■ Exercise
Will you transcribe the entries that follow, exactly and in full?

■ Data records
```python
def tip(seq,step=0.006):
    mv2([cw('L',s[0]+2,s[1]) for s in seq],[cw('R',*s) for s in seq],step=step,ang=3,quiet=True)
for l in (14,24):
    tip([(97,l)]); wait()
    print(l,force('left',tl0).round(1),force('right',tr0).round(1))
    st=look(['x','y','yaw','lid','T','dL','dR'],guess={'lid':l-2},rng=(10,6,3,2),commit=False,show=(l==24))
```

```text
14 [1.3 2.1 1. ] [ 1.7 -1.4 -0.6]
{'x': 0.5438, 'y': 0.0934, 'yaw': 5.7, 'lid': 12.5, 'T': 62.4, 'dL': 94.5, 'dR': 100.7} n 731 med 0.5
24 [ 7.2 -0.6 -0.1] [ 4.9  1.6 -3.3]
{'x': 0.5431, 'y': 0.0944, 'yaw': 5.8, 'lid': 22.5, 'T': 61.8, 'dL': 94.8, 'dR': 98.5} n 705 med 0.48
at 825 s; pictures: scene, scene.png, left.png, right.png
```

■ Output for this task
```python
def tip(seq,step=0.006):
    mv2([cw('L',s[0]+2,s[1]) for s in seq],[cw('R',*s) for s in seq],step=step,ang=3,quiet=True)
for l in (14,24):
    tip([(97,l)]); wait()
    print(l,force('left',tl0).round(1),force('right',tr0).round(1))
    st=look(['x','y','yaw','lid','T','dL','dR'],guess={'lid':l-2},rng=(10,6,3,2),commit=False,show=(l==24))
```

```text
14 [1.3 2.1 1. ] [ 1.7 -1.4 -0.6]
{'x': 0.5438, 'y': 0.0934, 'yaw': 5.7, 'lid': 12.5, 'T': 62.4, 'dL': 94.5, 'dR': 100.7} n 731 med 0.5
24 [ 7.2 -0.6 -0.1] [ 4.9  1.6 -3.3]
{'x': 0.5431, 'y': 0.0944, 'yaw': 5.8, 'lid': 22.5, 'T': 61.8, 'dL': 94.8, 'dR': 98.5} n 705 med 0.48
at 825 s; pictures: scene, scene.png, left.png, right.png
```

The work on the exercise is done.